Кино показывает мир, каким его не видели. Люди заинтересованы нескромным показом физиогномической человеческой действительности. Расширяются оптический опыт, знание всех людей и местностей. Но ничего не разглядывают основательно и длительно; видят возбуждающее, даже потрясающее, что не забывается, но в большинстве случаев ценой ни с чем не сравнимой пустоты души, сменяющей напряжение.
В театральном искусстве сохраняется еще традиция техники. Новое может на мгновение достичь поразительного эффекта. Постановка Пискатора с ее смешением машин, улиц, танцующих ног, марширующих солдат создает зрелище грубой действительности, которую она одновременно поднимает до сферы нереальности. Когда все отбрасывает свою тень при рассчитанном освещении и таким образом присутствует дважды, как будто живет только как призрак другого, технический механизм кажется средством постановки и уничтожением действительности этого механизма. Однако уничтожение приводит к ощущению не бытия, а только ничто, которое, взывая к зрителю, возбуждает ужас перед бытием.
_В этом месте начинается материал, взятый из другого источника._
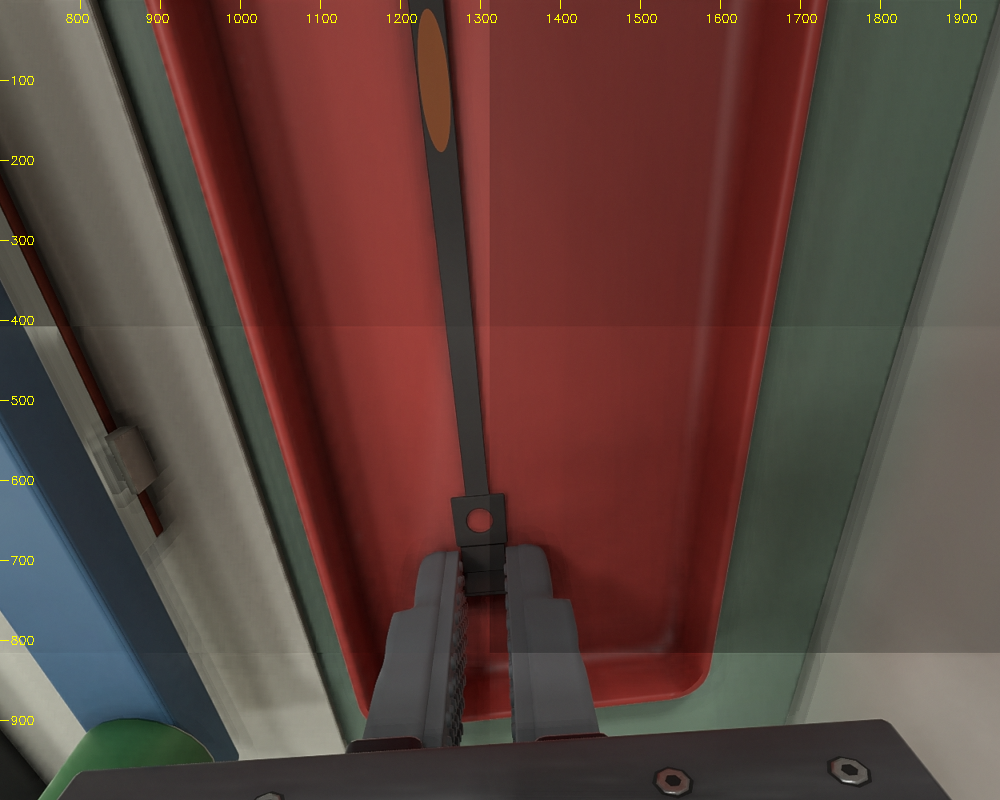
Политическая же тенденция действует глупо и второстепенно.
Современный актер может элементарно представить изначальные аффекты существования, ненависть, иронию и презрение, эротику девок, смешных людей, громогласное, простое, убедительные антитезисы. Но там, где следовало бы показать благородство человека, он в большинстве случаев не справляется со своей задачей. Едва ли кто-нибудь может еще сыграть Гамлета, Эдгара.
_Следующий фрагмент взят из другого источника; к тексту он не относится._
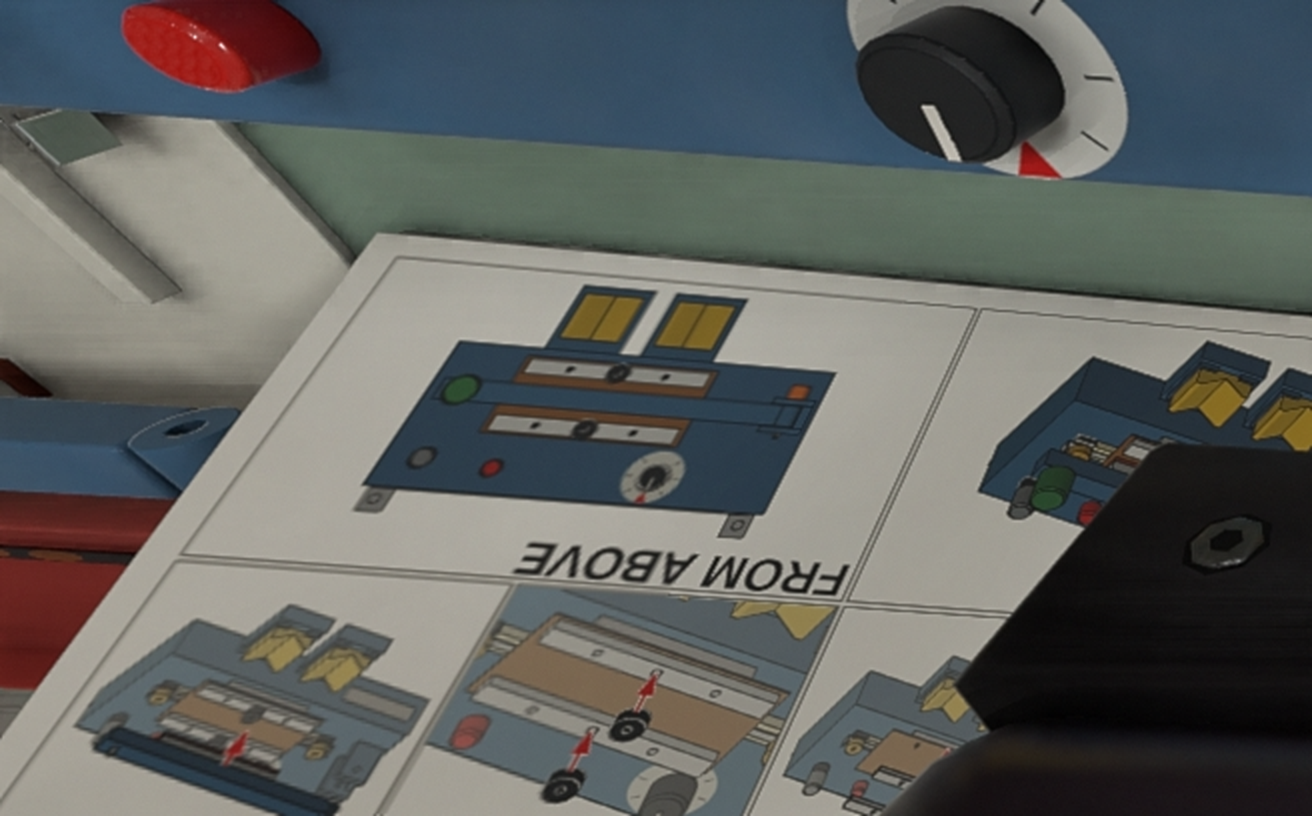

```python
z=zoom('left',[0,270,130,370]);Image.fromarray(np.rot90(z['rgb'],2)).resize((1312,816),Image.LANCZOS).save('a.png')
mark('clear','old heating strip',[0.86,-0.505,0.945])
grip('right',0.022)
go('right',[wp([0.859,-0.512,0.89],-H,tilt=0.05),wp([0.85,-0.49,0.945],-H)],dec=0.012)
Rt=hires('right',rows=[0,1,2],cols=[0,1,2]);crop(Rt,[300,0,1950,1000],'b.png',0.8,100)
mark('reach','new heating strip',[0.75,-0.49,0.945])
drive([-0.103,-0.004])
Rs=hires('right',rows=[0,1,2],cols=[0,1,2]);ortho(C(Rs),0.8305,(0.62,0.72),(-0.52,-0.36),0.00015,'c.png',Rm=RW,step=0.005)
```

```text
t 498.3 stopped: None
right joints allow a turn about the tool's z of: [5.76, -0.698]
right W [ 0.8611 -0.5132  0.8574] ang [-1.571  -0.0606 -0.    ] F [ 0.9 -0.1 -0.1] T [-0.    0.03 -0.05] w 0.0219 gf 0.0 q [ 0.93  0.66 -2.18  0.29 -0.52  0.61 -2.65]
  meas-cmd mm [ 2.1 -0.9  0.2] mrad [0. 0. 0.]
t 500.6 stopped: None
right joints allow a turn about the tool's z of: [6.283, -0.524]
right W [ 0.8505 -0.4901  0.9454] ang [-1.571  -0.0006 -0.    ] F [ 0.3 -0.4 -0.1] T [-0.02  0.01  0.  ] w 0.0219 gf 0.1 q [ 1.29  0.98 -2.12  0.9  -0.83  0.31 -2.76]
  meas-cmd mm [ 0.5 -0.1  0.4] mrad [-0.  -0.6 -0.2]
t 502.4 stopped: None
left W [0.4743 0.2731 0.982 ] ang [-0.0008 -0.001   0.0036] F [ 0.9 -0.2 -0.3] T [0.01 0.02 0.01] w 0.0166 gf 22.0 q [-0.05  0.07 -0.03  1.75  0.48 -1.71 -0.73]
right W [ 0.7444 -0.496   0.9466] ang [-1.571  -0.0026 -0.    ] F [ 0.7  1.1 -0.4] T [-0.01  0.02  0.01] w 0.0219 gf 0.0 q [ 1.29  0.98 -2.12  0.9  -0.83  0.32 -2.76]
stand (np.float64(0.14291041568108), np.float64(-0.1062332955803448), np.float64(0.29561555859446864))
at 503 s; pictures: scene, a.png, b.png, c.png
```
Наряду с этим, однако, еще сегодня есть великолепные постановки моцартовских опер, вызывающих бурю восторга исполнения лучшей музыки прежних времен без приспособления к массовым инстинктам, более того, соответствующие самым высоким требованиям. Но вопрос, где же истина, в публике Пискатора или в публике Моцарта, был бы неправильно поставлен. Здесь нет альтернатив, поскольку речь идет о том, что не допускает сравнения; в одном случае - об исчезающем формировании хаотического мгновения в сознании голого бытия в качестве ничто, в другом - об искусстве, которое заставляет говорить бытие.
Музыка влияет сегодня на большинство людей, причем наилучших. Однако в отличие от архитектуры она и наиболее склонна воссоздавать прошлое. В этом ядро ее воздействия. Это - действие не современной музыки, которая является для целого скорее интересной, чем волнующей, скорее экспериментирующей, чем наполняющей особенностью.
Наука. Наука и сегодня создает много замечательного. В естественных науках начался волнующий, быстрый прогресс в основных идеях и эмпирических результатах. Разбросанный по всем странам мира круг исследователей связан рациональным взаимопониманием. Один бросает, как мяч, другому полученные данные. Этот процесс обретает отклик в массе благодаря доступности результатов. Близкое к объективности видение в гуманитарных науках достигло микроскопической тонкости. Доступно стало никогда ранее неизвестное богатство документов и памятников. Достигнута уверенность в критике.
Однако ни бурное продвижение естественных наук, ни расширение материала гуманитарных наук не могло предотвратить рост сомнения по отношению к науке. Естественные науки лишены целостности созерцания; несмотря на их значительное единство, их основные идеи действуют сегодня скорее как рецепты, которые пробуют применять, чем как окончательно достигнутая истина. Гуманитарные науки лишены этоса гуманитарного образования; еще появляются, правда, содержательные работы, но они единичны и воспринимаются скорее как последнее завершение возможности, за которой, быть может, ничего не последует. Борьба, которая велась филологическим и критическим исследованием против философии истории как некоей целостности, завершилась неспособностью представить историю как целостность человеческих возможностей. Расширение объема, известного истории, на тысячелетия привело, правда, к внешним открытиям, но не к новому усвоению субстанциональной сущности человека чести. Кажется, что на прошлое опустилась пустота общего безразличия.